Tunisie : la vérité sur le différend entre Ben Jeddou et Ridha Sfar

Le ministre délégué chargé de la sécurité nationale, Ridha Sfar, est revenu, jeudi 15 mai 2014, sur son différend avec le ministre de l’Intérieur, Lotfi Ben Jeddou.

« L’Etat des lieux est qu’il y a un ministre de l’Intérieur et un ministre chargé de la sécurité. Lotfi Ben Jeddou a été maintenu dans son poste. Moi, j’ai été promu vu mon expérience dans le domaine de la sécurité. Chacun a sa propre vision dans la gestion des dossiers sécuritaires », a-t-il précisé.
Le ministre a également évoqué, dans une interview accordée à Mosaïque FM, la motion de censure dont il a fait l’objet, ainsi que la ministre du Tourisme, Amel Karboul, sur fond de l’entrée des touristes israéliens en Tunisie. « Cette motion de censure était une procédure normale dans l’exercice des fonctions de chaque ministre dans le gouvernement », a souligné M. Sfar, estimant qu’il a répondu clairement aux questions des députés.
Interpellé sur la création d’un pôle spécialisé dans la lutte contre le terrorisme, annoncée par le Chef du gouvernement, le ministre délégué a fait savoir qu’il s’agit d’un pole mixte entre les parties sécuritaires et judiciaires. Ce pole permettra une meilleure préparation pour l’affrontement des dangers qui guettent le pays et une meilleure interprétation, par des magistrats formés dans le traitement des dossiers liés au terrorisme, des risques et des sensibilités créées par ce genre d’affaires, ainsi que la révision de la législation dans ce domaine. « Dans les neuf mois qui viennent, la menace terroriste reste élevée, selon M. Sfar, Ceci nécessite une coordination optimale entre les services de renseignement et les unités sur terrain, d’où vient l’idée de la création de ce pôle ».

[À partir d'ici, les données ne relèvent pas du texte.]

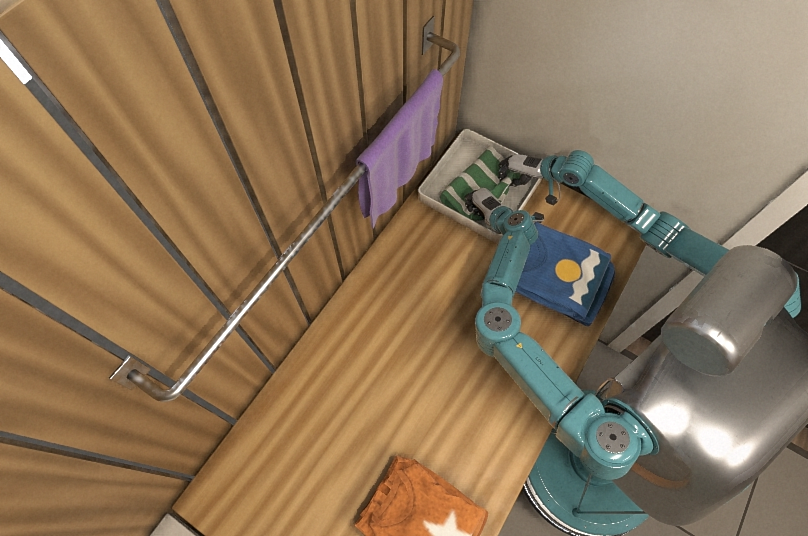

Ridha Sfar n’a pas manqué de souligner les efforts des unités sécuritaires tunisiennes, qui collaborent avec les autorités algériennes pour la lutte contre le terrorisme, notant qu’elles ont réussi plusieurs opérations préventives contre les terroristes qui se trouvent dans les régions frontalières avec ce pays voisin : « Les groupes qui se trouvent au Djebel Chaâmbi se comptent par des dizaines. Il y a des poches qui résistent, mais l’armée est parvenue à pénétrer dans les zones de retranchement des terroristes. Les terroristes sécurisent leurs camps en mettant des mines, c’est pourquoi il y a encore des mines qui explosent ».
Du côté des frontières avec la Libye, Ridha Sfar a affirmé que la situation est plus critique malgré les efforts considérables que fait le gouvernement libyen pour remettre l’ordre. Il a expliqué cette situation par l’existence des groupes terroristes en Libye, à l’instar d’Al Qaida et Ansar Al Chariaa tunisienne et libyenne, qui installent leurs camps d’entrainement dans les différentes régions libyennes. « Les efforts sont actuellement concentrés pour sécuriser les passages frontaliers surtout celui de Ras Jedir. Un système sécuritaire complet a été mis en place pour optimiser le travail de la douane et des unités sécuritaires sur place, et un programme sera également mis en place pour sécuriser les frontières tuniso-libyennes, à travers la création, dans un premier temps, d’une zone militaire fermée. De nouveaux matériels seront également fournis aux postes avancés de la Garde nationale », a-t-il ajouté.
En ce qui concerne l’affaire des fonctionnaires de l’ambassade de Tunisie enlevés à Tripoli, le ministre délégué a refusé de donner des détails, soulignant que des négociations sont en cours avec les parties officielles libyennes, ainsi qu’avec les ravisseurs pour la libération des Tunisiens. « Pour nous, les négociations se font avec les parties officielles libyennes qui ont leurs méthodes pour entrer en contact avec les ravisseurs. Il n’y a pas de négociations avec des terroristes », a-t-il conclu.